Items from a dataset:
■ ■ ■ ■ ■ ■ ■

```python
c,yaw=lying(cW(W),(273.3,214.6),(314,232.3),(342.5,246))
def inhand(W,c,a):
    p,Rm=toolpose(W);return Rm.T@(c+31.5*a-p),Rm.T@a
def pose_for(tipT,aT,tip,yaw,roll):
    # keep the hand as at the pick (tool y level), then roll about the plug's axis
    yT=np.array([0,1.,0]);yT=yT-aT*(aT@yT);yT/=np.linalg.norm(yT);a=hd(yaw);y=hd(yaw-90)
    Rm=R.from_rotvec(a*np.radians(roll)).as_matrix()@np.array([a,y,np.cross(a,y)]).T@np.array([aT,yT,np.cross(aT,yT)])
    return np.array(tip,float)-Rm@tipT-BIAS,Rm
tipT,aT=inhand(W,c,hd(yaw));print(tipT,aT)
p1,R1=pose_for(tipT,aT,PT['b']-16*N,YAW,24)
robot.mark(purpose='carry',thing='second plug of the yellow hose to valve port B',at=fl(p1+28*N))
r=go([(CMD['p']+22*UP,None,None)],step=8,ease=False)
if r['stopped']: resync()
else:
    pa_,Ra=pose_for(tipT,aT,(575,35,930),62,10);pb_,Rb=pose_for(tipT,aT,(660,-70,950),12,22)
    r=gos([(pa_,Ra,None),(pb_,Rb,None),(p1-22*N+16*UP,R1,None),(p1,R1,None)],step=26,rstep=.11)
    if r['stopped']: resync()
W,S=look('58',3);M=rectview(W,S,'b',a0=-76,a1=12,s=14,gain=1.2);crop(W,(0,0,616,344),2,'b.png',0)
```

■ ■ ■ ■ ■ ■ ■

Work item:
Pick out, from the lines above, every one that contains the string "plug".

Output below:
    # keep the hand as at the pick (tool y level), then roll about the plug's axis
robot.mark(purpose='carry',thing='second plug of the yellow hose to valve port B',at=fl(p1+28*N))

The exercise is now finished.